Toda la tarde me ha acompañado un recuerdo de hace muchos años, más de treinta.
Estábamos en Europa filmando Mirta, de Liniers a Estambul. Esa mañana habíamos llegado a Atenas para filmar en la capital griega lo que no podíamos filmar en Estambul, ya que la dictadura militar que, entonces, gobernaba Turquía, nos había negado la visa. En otra parte he contado (link) que la llegada al aeropuerto de Atenas me permitió tener una muy productiva conversación telefónica con Melina Mercouri, a la sazón Ministra de Cultura del país.
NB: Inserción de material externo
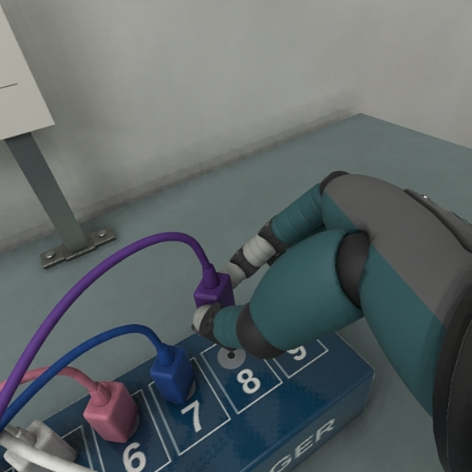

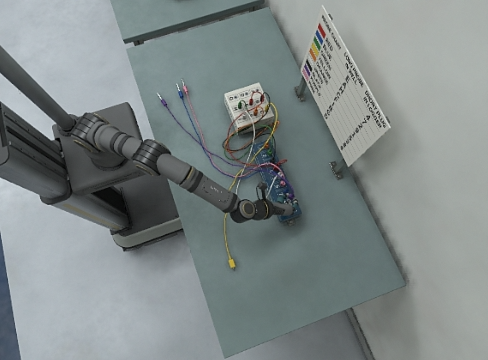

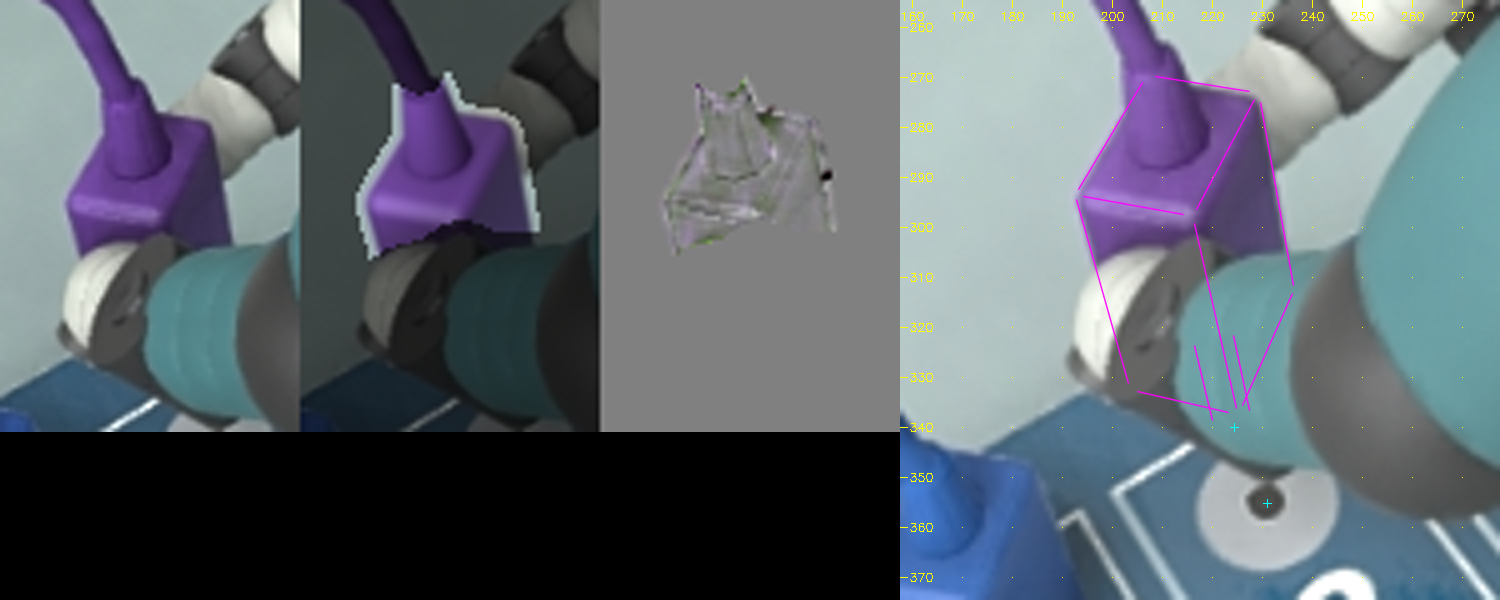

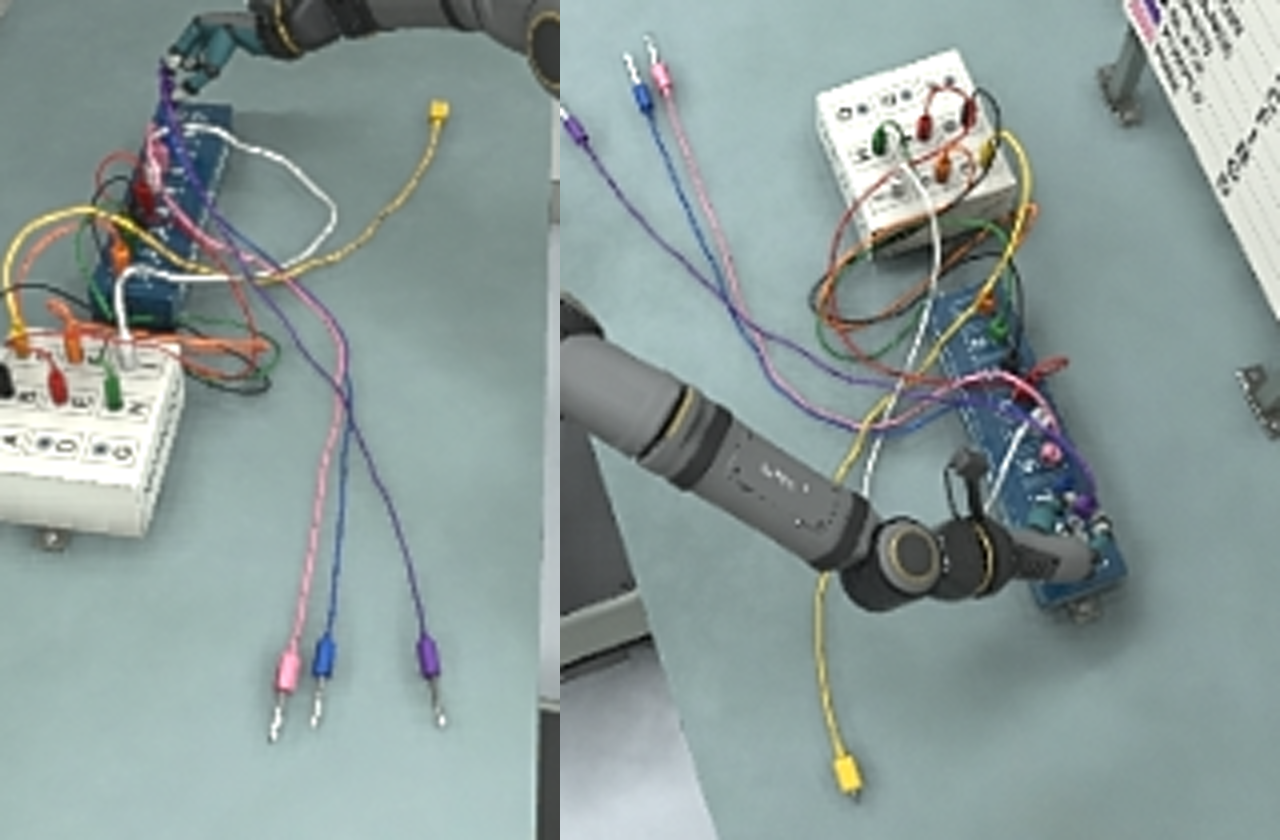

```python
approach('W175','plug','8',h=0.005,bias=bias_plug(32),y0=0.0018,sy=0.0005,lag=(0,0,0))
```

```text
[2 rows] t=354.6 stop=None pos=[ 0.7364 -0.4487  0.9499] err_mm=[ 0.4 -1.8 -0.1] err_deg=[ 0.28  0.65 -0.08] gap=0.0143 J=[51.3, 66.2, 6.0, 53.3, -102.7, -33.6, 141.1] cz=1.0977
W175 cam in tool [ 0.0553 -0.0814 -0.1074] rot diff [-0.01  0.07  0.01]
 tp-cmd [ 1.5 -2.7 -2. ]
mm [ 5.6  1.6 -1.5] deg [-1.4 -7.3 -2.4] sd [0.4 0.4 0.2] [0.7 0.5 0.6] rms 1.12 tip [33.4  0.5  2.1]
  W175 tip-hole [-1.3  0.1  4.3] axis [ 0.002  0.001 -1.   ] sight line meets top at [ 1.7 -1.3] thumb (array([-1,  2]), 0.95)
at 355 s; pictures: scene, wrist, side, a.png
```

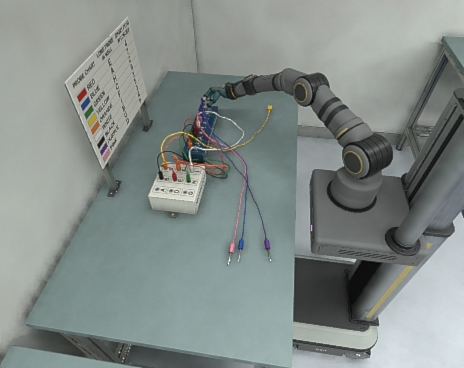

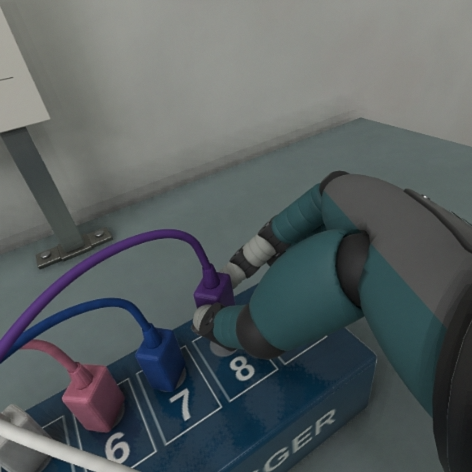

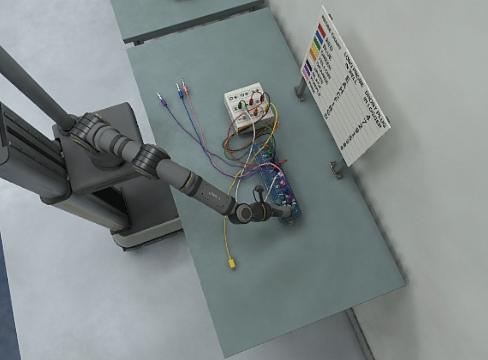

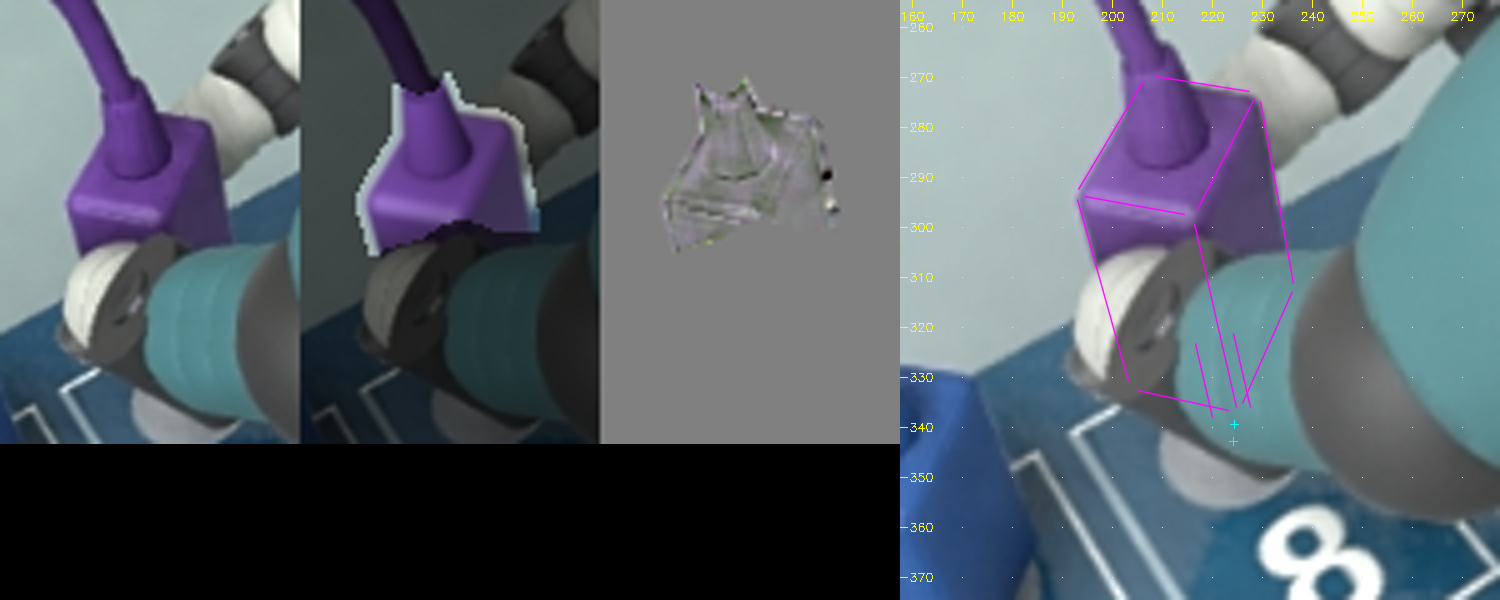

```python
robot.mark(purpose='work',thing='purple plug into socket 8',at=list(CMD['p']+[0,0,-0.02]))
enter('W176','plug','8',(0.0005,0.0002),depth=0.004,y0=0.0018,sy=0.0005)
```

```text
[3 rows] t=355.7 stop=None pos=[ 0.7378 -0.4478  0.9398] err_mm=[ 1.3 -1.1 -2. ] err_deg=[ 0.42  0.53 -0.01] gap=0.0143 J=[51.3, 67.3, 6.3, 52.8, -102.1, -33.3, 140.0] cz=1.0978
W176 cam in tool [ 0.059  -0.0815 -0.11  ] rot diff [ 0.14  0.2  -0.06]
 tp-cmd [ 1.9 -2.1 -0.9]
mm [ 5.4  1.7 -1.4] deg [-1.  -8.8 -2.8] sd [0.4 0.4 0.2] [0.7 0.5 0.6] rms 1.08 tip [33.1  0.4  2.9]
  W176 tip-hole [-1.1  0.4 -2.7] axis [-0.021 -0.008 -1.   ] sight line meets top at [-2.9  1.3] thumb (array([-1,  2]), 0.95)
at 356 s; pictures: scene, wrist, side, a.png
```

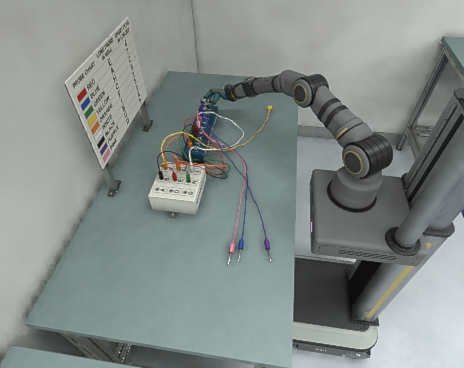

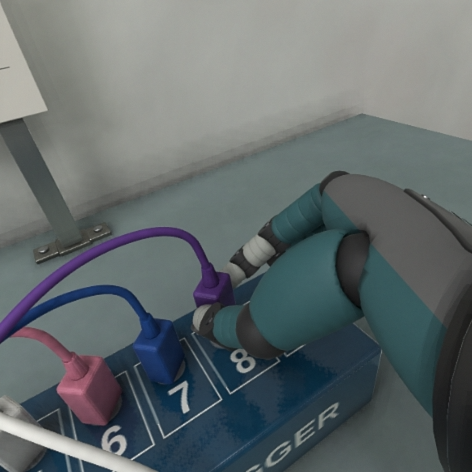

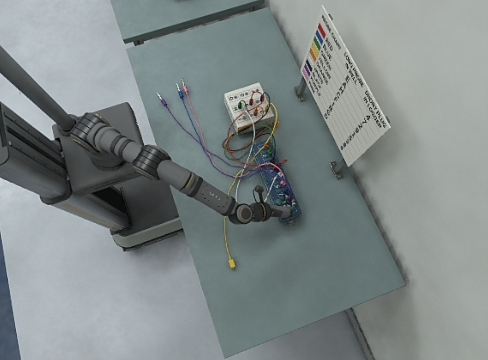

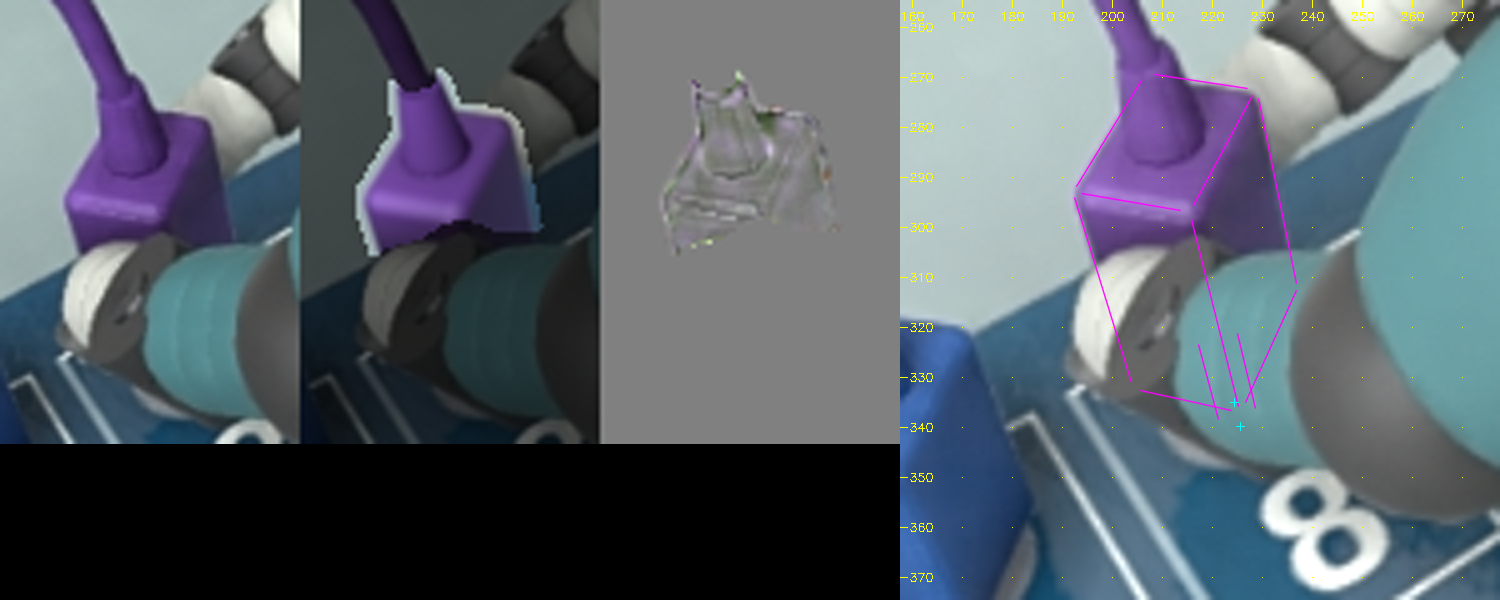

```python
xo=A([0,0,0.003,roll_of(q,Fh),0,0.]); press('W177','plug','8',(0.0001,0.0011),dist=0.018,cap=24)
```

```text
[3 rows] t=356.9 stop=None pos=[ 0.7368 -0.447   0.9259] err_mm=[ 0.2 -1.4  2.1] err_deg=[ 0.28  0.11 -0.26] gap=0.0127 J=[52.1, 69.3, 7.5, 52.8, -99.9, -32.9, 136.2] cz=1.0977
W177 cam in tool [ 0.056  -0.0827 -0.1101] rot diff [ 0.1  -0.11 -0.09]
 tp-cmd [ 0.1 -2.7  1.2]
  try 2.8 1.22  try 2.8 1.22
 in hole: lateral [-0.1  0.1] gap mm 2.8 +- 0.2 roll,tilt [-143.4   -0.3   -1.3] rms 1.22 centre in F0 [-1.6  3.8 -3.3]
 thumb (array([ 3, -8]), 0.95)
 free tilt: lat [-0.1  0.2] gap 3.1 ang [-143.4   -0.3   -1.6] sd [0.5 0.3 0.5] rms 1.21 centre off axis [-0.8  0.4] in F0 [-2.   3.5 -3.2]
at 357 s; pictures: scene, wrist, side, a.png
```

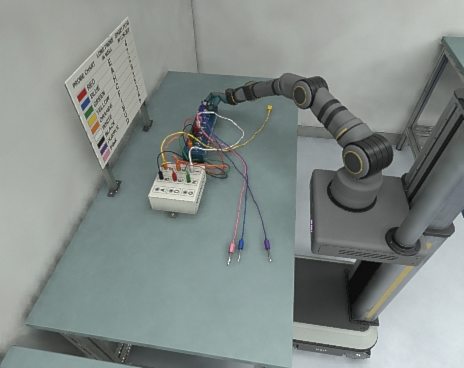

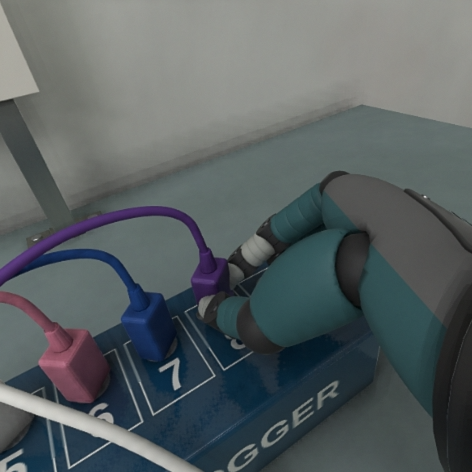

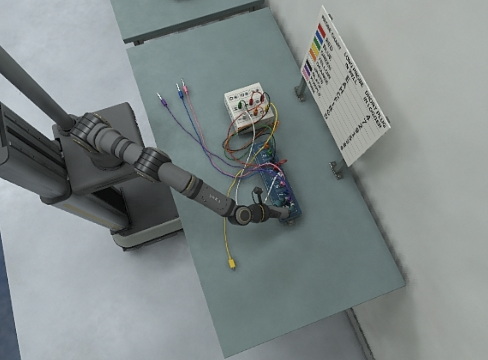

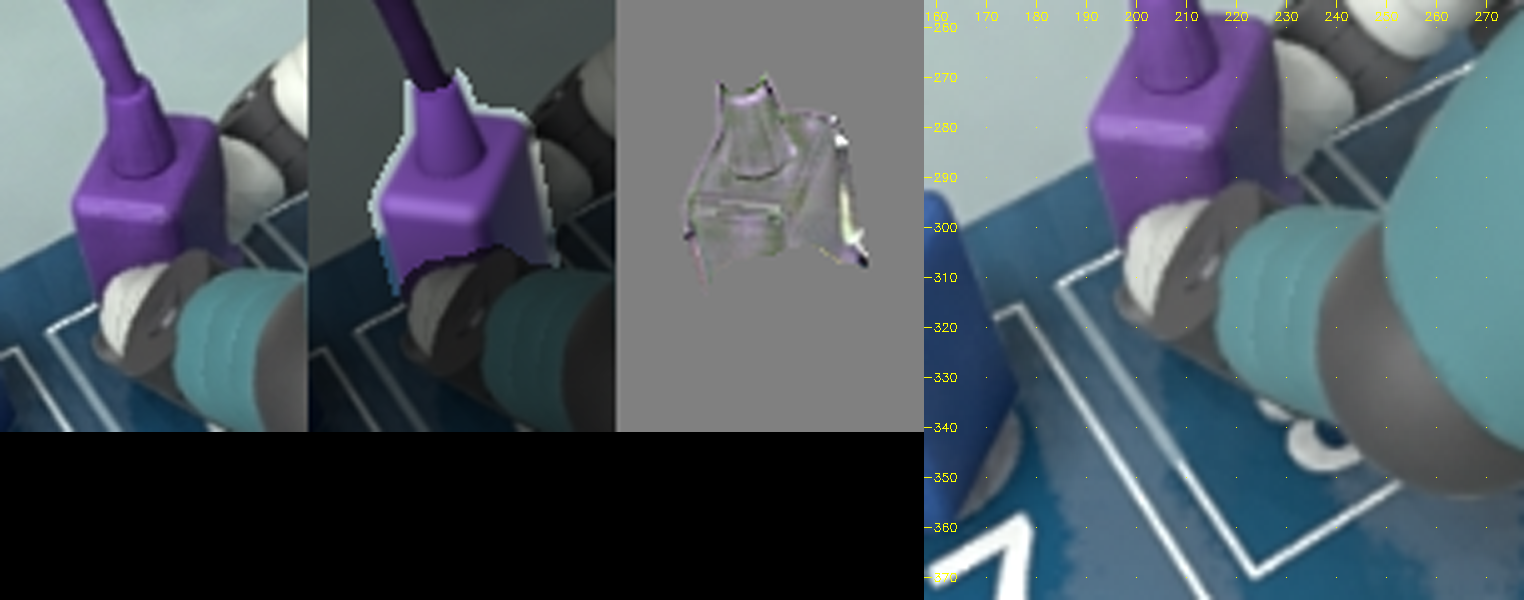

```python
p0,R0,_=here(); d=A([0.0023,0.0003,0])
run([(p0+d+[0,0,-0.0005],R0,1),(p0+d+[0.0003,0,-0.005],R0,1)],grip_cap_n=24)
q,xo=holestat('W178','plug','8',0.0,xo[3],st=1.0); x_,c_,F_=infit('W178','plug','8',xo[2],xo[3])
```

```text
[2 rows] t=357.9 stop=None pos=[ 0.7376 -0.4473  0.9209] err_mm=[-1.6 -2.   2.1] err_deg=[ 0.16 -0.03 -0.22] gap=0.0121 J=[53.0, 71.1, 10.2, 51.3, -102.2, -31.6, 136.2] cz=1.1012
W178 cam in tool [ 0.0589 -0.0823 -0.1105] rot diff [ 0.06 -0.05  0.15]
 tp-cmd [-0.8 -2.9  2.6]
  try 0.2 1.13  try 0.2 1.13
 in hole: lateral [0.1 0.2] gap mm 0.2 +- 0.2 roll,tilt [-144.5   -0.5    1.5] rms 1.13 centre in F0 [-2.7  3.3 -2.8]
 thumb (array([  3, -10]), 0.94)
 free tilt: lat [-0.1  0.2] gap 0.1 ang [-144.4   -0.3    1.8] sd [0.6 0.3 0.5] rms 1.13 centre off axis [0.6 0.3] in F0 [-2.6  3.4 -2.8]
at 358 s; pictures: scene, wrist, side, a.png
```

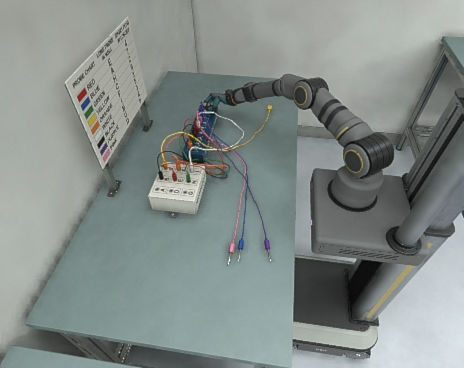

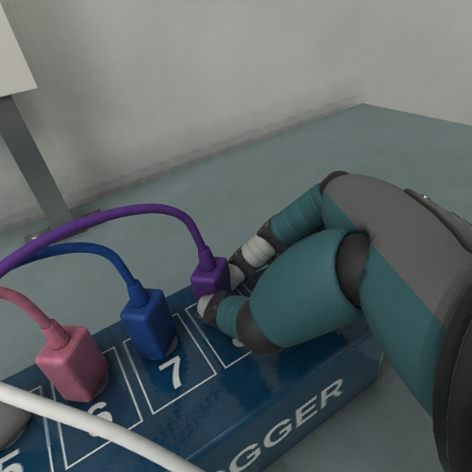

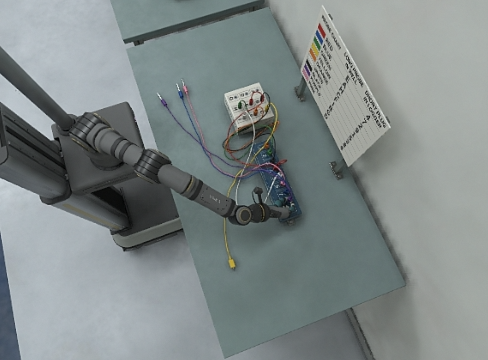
Era un viernes. Inmediatamente de llegar alquilamos una “van” que seria el medio de transporte del equipo durante todo el fin de semana. Esa misma mañana, después de alojarnos en un hotel muy cercano a la Plaza Sintagma, en el centro de Atenas, salimos a buscar locaciones que nos permitieran, de alguna manera evocar, representar, hacer creer a los futuros espectadores que estábamos en Estambul. Alguien nos mencionó el barrio Plaka, cercano a la Acrópolis, y hacia allá fuimos y se decidió que la mayoría de las escenas se harían en esa locación. En el camino pasamos por el Ágora y recuerdo que nos detuvimos y bajamos a caminar entre aquellas ruinas milenarias. Nos embargaba una profunda emoción. Toda la situación de filmar una película en Buenos Aires, en Estocolmo y, ahora, en Atenas, contando una historia que tenía que ver con la espantosa noche de la dictadura que recién habíamos dejado atrás, y bajo el mismo sol que alumbró a Sócrates y a Lord Byron, recorrer esas piedras venerables, desató en todos nosotros un torrente emotivo inolvidable. Nos abrazamos, nos enjugamos los ojos llorosos, nos hicimos chistes y volvimos a subir a la van.
Y así se hizo la noche del viernes. Cuatro hombres jóvenes y una muchachita de 19 años no podían quedarse en el hotel, aún cuando a la mañana siguiente debieran comenzar muy temprano con la filmación. De modo que, a eso de las 9 de la noche, rumbeamos para el barrio donde, según nos habían contado, transcurría la movida de la noche ateniense. Y, efectivamente, caminamos un rato entre restaurantes, pubs, lugares con música y espectáculos en vivo. Cenamos en uno de ellos y salimos de ronda por diversos lugares, incluyendo una discoteca. Bebimos mucho, felices y emocionados, escuchamos canciones en un idioma que reconocíamos, pero ignorábamos. Nos cantaron tangos al preguntarnos de dónde veníamos, en algún lugar contamos desde el escenario que estábamos filmando una película. Alguien se acercó a Emilia Mazer para decirle, en un precario inglés, que la había visto en “The War's Children”, así dijo, refiriéndose a Los Chicos de la Guerra.
En algún momento, y este es el recuerdo que hoy me ha acompañado, estamos caminando nuevamente por las calles del barrio. Norberto Días me dice que tiene ganas de orinar. Que ya no se aguanta. Cruzamos la calle hacia la otra vereda que se veía arbolada y más oscura y discreta y, refugiados tras unos árboles comenzamos a orinar. El lugar era como el pie o el inicio de una colina. De pronto, Norberto levanta la vista y me grita, :
- Julio, ¡mirá ese templo, la puta que lo parió!
Levanto la vista e, iluminado y resplandeciente, veo que en la cima de esa colina brilla en toda su majestad y belleza el Partenón, el templo dedicado a Atenea Pártenon, diosa protectora de Atenas.
- Sì, le respondí a Norberto. -Es nada menos que el templo más importante de la cultura occidental.
Terminamos nuestra tarea. Nos quedamos unos instantes mirando la incandescente cima de la colina y volvimos con nuestros amigos.
Podíamos decir que nuestra micción estaba cumplida.